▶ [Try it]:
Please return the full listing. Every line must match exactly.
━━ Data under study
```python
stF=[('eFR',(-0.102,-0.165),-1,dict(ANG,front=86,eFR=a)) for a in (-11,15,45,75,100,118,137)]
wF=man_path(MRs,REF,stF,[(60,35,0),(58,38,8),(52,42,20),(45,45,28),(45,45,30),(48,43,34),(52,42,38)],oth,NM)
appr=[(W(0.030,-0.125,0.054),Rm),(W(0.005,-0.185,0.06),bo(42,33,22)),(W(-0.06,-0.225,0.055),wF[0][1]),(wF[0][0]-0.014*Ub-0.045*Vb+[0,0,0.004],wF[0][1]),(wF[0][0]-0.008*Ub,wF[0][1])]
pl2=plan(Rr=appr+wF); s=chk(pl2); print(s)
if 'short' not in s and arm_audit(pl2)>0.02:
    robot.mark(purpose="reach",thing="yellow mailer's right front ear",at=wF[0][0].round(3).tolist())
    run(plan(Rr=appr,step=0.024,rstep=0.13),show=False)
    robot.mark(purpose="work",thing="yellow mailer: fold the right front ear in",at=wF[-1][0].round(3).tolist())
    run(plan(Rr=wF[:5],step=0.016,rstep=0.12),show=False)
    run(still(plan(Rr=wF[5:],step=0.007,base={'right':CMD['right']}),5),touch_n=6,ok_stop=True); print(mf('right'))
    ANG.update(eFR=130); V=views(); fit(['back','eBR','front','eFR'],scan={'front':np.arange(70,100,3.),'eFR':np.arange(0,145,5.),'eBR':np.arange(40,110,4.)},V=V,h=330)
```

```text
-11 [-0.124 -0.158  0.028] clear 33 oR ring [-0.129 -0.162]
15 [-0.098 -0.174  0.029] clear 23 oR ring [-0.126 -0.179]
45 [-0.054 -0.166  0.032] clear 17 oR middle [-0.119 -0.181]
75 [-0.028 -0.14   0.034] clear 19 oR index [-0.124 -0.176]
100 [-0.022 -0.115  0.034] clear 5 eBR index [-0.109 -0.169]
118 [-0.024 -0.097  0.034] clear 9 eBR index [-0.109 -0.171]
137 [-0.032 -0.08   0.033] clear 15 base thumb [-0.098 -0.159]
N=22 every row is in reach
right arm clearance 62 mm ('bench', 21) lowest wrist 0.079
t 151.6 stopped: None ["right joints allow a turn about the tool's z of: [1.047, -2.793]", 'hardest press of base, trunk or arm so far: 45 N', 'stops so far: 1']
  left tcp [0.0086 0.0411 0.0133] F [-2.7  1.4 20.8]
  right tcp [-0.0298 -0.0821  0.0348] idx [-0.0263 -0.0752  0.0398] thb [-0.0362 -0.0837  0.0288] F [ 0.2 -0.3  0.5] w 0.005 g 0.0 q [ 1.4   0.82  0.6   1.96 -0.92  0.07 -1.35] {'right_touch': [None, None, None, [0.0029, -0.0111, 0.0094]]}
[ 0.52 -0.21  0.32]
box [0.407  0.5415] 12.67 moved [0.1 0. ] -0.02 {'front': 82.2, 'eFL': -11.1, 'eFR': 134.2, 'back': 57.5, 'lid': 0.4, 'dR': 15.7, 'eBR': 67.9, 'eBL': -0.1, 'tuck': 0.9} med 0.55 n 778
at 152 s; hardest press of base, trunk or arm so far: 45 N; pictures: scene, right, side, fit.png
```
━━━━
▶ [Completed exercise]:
```python
stF=[('eFR',(-0.102,-0.165),-1,dict(ANG,front=86,eFR=a)) for a in (-11,15,45,75,100,118,137)]
wF=man_path(MRs,REF,stF,[(60,35,0),(58,38,8),(52,42,20),(45,45,28),(45,45,30),(48,43,34),(52,42,38)],oth,NM)
appr=[(W(0.030,-0.125,0.054),Rm),(W(0.005,-0.185,0.06),bo(42,33,22)),(W(-0.06,-0.225,0.055),wF[0][1]),(wF[0][0]-0.014*Ub-0.045*Vb+[0,0,0.004],wF[0][1]),(wF[0][0]-0.008*Ub,wF[0][1])]
pl2=plan(Rr=appr+wF); s=chk(pl2); print(s)
if 'short' not in s and arm_audit(pl2)>0.02:
    robot.mark(purpose="reach",thing="yellow mailer's right front ear",at=wF[0][0].round(3).tolist())
    run(plan(Rr=appr,step=0.024,rstep=0.13),show=False)
    robot.mark(purpose="work",thing="yellow mailer: fold the right front ear in",at=wF[-1][0].round(3).tolist())
    run(plan(Rr=wF[:5],step=0.016,rstep=0.12),show=False)
    run(still(plan(Rr=wF[5:],step=0.007,base={'right':CMD['right']}),5),touch_n=6,ok_stop=True); print(mf('right'))
    ANG.update(eFR=130); V=views(); fit(['back','eBR','front','eFR'],scan={'front':np.arange(70,100,3.),'eFR':np.arange(0,145,5.),'eBR':np.arange(40,110,4.)},V=V,h=330)
```

```text
-11 [-0.124 -0.158  0.028] clear 33 oR ring [-0.129 -0.162]
15 [-0.098 -0.174  0.029] clear 23 oR ring [-0.126 -0.179]
45 [-0.054 -0.166  0.032] clear 17 oR middle [-0.119 -0.181]
75 [-0.028 -0.14   0.034] clear 19 oR index [-0.124 -0.176]
100 [-0.022 -0.115  0.034] clear 5 eBR index [-0.109 -0.169]
118 [-0.024 -0.097  0.034] clear 9 eBR index [-0.109 -0.171]
137 [-0.032 -0.08   0.033] clear 15 base thumb [-0.098 -0.159]
N=22 every row is in reach
right arm clearance 62 mm ('bench', 21) lowest wrist 0.079
t 151.6 stopped: None ["right joints allow a turn about the tool's z of: [1.047, -2.793]", 'hardest press of base, trunk or arm so far: 45 N', 'stops so far: 1']
  left tcp [0.0086 0.0411 0.0133] F [-2.7  1.4 20.8]
  right tcp [-0.0298 -0.0821  0.0348] idx [-0.0263 -0.0752  0.0398] thb [-0.0362 -0.0837  0.0288] F [ 0.2 -0.3  0.5] w 0.005 g 0.0 q [ 1.4   0.82  0.6   1.96 -0.92  0.07 -1.35] {'right_touch': [None, None, None, [0.0029, -0.0111, 0.0094]]}
[ 0.52 -0.21  0.32]
box [0.407  0.5415] 12.67 moved [0.1 0. ] -0.02 {'front': 82.2, 'eFL': -11.1, 'eFR': 134.2, 'back': 57.5, 'lid': 0.4, 'dR': 15.7, 'eBR': 67.9, 'eBL': -0.1, 'tuck': 0.9} med 0.55 n 778
at 152 s; hardest press of base, trunk or arm so far: 45 N; pictures: scene, right, side, fit.png
```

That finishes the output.